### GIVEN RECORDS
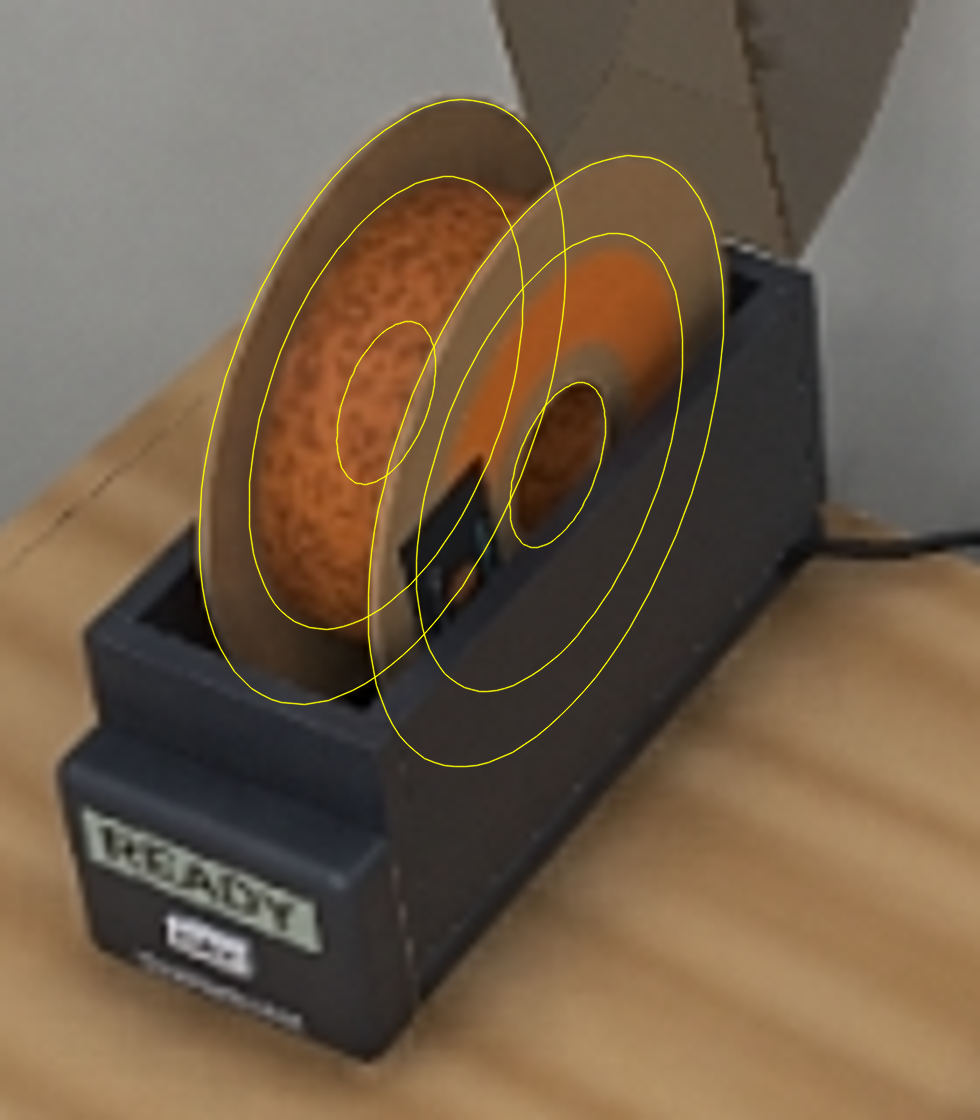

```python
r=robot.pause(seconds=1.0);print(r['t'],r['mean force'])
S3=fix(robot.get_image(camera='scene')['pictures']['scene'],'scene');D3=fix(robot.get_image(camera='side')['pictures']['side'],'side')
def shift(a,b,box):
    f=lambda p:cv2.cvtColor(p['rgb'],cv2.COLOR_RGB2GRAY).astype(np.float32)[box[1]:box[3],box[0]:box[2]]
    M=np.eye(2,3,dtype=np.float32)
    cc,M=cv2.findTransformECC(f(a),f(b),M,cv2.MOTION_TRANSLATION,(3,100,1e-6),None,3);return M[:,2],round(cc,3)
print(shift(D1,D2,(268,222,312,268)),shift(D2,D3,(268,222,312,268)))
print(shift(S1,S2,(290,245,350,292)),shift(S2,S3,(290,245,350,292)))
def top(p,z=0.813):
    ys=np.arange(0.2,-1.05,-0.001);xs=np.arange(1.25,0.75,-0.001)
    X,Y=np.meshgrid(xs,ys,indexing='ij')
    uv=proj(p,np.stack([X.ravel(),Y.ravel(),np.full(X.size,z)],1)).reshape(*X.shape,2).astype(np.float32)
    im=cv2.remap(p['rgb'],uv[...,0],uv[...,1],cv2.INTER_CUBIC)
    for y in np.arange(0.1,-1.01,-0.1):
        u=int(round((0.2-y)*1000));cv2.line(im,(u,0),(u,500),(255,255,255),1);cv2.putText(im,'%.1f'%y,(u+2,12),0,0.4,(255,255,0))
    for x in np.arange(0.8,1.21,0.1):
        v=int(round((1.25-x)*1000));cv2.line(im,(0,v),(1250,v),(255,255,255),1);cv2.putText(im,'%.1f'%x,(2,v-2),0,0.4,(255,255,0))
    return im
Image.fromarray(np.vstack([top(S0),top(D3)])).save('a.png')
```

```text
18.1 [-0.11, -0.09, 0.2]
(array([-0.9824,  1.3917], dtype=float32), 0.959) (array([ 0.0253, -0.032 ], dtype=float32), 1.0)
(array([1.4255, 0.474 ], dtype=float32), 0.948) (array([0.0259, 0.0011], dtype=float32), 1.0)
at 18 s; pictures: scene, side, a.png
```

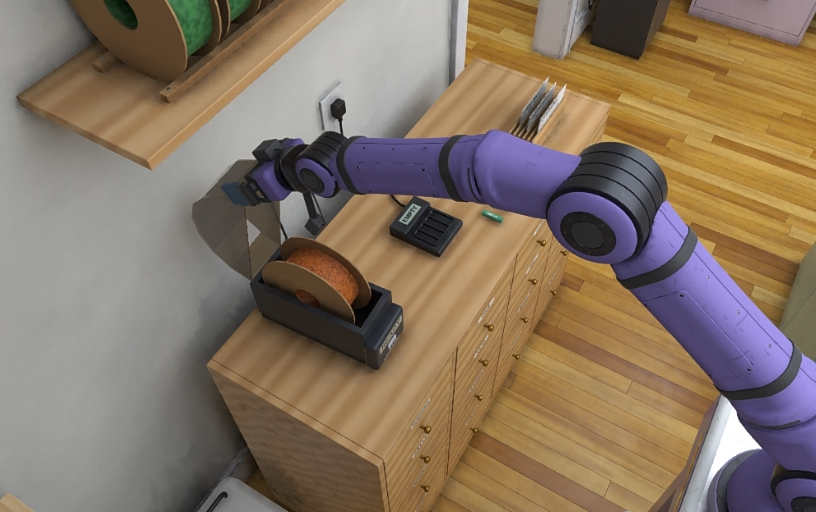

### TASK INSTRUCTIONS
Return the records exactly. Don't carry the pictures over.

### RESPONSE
```python
r=robot.pause(seconds=1.0);print(r['t'],r['mean force'])
S3=fix(robot.get_image(camera='scene')['pictures']['scene'],'scene');D3=fix(robot.get_image(camera='side')['pictures']['side'],'side')
def shift(a,b,box):
    f=lambda p:cv2.cvtColor(p['rgb'],cv2.COLOR_RGB2GRAY).astype(np.float32)[box[1]:box[3],box[0]:box[2]]
    M=np.eye(2,3,dtype=np.float32)
    cc,M=cv2.findTransformECC(f(a),f(b),M,cv2.MOTION_TRANSLATION,(3,100,1e-6),None,3);return M[:,2],round(cc,3)
print(shift(D1,D2,(268,222,312,268)),shift(D2,D3,(268,222,312,268)))
print(shift(S1,S2,(290,245,350,292)),shift(S2,S3,(290,245,350,292)))
def top(p,z=0.813):
    ys=np.arange(0.2,-1.05,-0.001);xs=np.arange(1.25,0.75,-0.001)
    X,Y=np.meshgrid(xs,ys,indexing='ij')
    uv=proj(p,np.stack([X.ravel(),Y.ravel(),np.full(X.size,z)],1)).reshape(*X.shape,2).astype(np.float32)
    im=cv2.remap(p['rgb'],uv[...,0],uv[...,1],cv2.INTER_CUBIC)
    for y in np.arange(0.1,-1.01,-0.1):
        u=int(round((0.2-y)*1000));cv2.line(im,(u,0),(u,500),(255,255,255),1);cv2.putText(im,'%.1f'%y,(u+2,12),0,0.4,(255,255,0))
    for x in np.arange(0.8,1.21,0.1):
        v=int(round((1.25-x)*1000));cv2.line(im,(0,v),(1250,v),(255,255,255),1);cv2.putText(im,'%.1f'%x,(2,v-2),0,0.4,(255,255,0))
    return im
Image.fromarray(np.vstack([top(S0),top(D3)])).save('a.png')
```

```text
18.1 [-0.11, -0.09, 0.2]
(array([-0.9824,  1.3917], dtype=float32), 0.959) (array([ 0.0253, -0.032 ], dtype=float32), 1.0)
(array([1.4255, 0.474 ], dtype=float32), 0.948) (array([0.0259, 0.0011], dtype=float32), 1.0)
at 18 s; pictures: scene, side, a.png
```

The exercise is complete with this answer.